We explore the circular motion of test particles around the non-rotating black hole in the background of the Symmergent gravity, focusing on how the parameters of the underlying model influence particle motion. The black hole is fully characterized by four parameters, namely, the mass $M$ of the black hole, the charge $q$ of the black hole, and two parameters $\eta$ and $\alpha$, with $\eta >1$ ($\eta <1$) corresponding to Ads (ds) spacetime. We derive the analytical solution of the energy and angular momentum of test particles as a function of parameters of the underlying model and discuss the stability of circular orbits through an effective potential approach. The innermost stable circular orbits and the effective force exerted on particles are examined.
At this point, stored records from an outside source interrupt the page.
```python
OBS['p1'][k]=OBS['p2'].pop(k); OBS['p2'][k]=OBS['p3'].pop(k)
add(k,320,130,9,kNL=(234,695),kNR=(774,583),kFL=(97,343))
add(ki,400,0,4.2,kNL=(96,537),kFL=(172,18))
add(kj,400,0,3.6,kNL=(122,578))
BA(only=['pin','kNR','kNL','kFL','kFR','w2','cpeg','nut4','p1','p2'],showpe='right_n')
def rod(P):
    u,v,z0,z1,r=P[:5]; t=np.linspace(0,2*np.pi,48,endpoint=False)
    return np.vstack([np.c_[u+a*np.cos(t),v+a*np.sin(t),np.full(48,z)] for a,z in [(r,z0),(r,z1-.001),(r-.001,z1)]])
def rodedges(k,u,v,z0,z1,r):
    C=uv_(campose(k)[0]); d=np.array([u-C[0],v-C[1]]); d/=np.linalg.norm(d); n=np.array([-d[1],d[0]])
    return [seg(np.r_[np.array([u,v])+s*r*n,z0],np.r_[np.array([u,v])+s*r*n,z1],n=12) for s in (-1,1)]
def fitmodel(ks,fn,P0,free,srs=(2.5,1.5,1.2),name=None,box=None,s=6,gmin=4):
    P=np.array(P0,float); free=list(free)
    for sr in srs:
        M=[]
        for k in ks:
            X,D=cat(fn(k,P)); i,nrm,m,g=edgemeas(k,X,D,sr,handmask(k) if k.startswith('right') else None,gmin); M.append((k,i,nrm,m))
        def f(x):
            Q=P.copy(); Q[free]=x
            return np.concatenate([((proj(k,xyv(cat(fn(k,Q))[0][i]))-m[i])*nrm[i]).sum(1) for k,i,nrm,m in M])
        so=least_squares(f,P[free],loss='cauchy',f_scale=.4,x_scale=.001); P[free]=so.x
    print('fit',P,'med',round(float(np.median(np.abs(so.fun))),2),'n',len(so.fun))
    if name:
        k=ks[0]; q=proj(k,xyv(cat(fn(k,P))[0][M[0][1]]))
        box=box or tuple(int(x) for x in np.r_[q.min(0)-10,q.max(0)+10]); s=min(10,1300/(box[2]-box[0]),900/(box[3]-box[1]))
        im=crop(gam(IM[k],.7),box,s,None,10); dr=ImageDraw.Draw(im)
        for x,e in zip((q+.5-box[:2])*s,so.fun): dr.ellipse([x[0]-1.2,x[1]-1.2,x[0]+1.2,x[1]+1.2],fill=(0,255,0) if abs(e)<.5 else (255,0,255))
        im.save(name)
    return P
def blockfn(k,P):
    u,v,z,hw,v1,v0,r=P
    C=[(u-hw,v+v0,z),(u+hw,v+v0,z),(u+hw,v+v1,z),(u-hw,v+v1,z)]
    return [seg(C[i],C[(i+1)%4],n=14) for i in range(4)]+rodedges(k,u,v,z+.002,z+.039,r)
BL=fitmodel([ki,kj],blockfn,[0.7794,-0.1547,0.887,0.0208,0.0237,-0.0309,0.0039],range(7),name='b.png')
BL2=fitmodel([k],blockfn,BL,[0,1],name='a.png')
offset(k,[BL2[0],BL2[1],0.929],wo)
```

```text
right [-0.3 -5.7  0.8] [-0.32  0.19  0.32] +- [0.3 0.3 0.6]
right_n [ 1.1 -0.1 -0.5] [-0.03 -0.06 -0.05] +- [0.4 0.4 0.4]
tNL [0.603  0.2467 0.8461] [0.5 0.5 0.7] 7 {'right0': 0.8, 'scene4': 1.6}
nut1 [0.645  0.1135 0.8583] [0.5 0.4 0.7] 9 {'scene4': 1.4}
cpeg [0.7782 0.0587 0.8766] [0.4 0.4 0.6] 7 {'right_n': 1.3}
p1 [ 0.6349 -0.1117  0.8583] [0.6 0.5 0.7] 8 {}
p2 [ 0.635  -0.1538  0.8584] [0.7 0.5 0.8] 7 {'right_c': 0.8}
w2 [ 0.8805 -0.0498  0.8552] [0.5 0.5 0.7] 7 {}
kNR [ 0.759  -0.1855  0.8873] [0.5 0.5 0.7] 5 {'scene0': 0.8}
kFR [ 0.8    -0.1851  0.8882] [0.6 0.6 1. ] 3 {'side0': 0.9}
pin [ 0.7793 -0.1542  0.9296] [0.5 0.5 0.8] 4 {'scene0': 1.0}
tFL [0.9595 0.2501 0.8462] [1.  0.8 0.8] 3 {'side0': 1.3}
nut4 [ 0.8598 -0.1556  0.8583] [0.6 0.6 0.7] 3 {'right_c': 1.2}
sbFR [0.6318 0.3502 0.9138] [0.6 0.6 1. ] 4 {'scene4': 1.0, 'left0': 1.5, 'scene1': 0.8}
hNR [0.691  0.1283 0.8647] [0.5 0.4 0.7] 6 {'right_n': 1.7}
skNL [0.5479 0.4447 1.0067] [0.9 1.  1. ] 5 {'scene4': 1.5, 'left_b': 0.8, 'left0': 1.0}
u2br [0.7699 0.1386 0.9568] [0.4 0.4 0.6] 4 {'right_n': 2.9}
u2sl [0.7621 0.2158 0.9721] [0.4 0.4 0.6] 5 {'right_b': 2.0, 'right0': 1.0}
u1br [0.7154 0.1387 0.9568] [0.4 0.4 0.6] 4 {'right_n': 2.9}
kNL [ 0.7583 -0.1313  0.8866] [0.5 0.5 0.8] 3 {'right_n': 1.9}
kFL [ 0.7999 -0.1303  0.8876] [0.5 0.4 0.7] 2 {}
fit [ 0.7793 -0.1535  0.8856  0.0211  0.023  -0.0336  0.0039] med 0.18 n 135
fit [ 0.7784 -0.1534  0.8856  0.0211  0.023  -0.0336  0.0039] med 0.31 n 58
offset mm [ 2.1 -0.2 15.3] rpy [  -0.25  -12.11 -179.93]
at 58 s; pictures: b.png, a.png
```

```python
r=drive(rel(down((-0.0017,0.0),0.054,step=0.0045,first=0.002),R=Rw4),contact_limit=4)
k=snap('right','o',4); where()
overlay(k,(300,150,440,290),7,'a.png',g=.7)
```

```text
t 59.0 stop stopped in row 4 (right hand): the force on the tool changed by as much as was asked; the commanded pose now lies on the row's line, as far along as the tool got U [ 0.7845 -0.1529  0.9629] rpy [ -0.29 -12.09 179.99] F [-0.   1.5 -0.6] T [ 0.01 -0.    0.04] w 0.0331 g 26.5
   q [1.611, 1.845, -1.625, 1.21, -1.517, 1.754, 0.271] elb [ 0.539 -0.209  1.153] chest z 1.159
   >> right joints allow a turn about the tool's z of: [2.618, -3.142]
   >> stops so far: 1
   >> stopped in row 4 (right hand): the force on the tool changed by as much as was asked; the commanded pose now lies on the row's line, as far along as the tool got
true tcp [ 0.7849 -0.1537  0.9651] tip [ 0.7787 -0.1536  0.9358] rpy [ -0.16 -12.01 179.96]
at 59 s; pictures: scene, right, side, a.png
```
By numerical integration of the equations of motion, we plot the trajectories to investigate the motion of particles orbiting the black hole. Furthermore, we study the epicyclic oscillation of test particles that encircle the black hole near the equatorial plane and derive analytical equations for radial, orbital, and latitudinal frequencies as a function of the parameters of the model. The frequency of periastron precession of particles has also been discussed. Lastly, we consider the collision of particles near the event horizon and examine the center of mass-energy. Our findings reveal that the model parameters influence the motion of the test particles.